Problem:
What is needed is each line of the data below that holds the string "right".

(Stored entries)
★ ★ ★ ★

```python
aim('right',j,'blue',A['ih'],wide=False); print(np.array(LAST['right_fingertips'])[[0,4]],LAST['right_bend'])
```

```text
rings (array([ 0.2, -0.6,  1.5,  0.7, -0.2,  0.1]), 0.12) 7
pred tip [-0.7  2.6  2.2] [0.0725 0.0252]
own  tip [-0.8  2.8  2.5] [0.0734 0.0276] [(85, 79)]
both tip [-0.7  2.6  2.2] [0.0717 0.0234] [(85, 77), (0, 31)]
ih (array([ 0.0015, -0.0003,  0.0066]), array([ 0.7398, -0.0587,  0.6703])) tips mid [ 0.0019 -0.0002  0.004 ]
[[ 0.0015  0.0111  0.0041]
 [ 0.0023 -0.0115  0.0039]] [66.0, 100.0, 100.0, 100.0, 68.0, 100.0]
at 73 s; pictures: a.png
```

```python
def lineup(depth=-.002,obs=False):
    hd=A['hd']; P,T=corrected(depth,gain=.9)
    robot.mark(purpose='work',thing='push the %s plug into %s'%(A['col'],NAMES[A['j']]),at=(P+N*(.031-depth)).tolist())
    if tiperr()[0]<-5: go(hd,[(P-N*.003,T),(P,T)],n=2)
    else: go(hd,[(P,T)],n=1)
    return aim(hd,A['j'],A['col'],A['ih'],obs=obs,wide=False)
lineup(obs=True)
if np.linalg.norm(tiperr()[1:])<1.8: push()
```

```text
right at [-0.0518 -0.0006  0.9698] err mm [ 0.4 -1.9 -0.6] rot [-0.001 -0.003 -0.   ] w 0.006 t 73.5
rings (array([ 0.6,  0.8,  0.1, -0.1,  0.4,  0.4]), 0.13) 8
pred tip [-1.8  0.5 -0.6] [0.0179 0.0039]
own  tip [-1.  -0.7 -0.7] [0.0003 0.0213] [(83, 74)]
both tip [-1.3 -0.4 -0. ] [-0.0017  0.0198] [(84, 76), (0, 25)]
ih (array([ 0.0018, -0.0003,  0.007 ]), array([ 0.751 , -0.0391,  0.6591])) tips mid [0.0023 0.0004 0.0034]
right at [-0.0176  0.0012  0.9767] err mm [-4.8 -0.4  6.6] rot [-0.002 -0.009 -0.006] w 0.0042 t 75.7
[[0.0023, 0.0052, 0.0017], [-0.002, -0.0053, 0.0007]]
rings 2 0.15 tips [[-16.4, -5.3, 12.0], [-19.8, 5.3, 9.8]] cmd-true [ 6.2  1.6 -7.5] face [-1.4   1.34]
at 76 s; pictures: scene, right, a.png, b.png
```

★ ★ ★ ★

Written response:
aim('right',j,'blue',A['ih'],wide=False); print(np.array(LAST['right_fingertips'])[[0,4]],LAST['right_bend'])
right at [-0.0518 -0.0006  0.9698] err mm [ 0.4 -1.9 -0.6] rot [-0.001 -0.003 -0.   ] w 0.006 t 73.5
right at [-0.0176  0.0012  0.9767] err mm [-4.8 -0.4  6.6] rot [-0.002 -0.009 -0.006] w 0.0042 t 75.7
at 76 s; pictures: scene, right, a.png, b.png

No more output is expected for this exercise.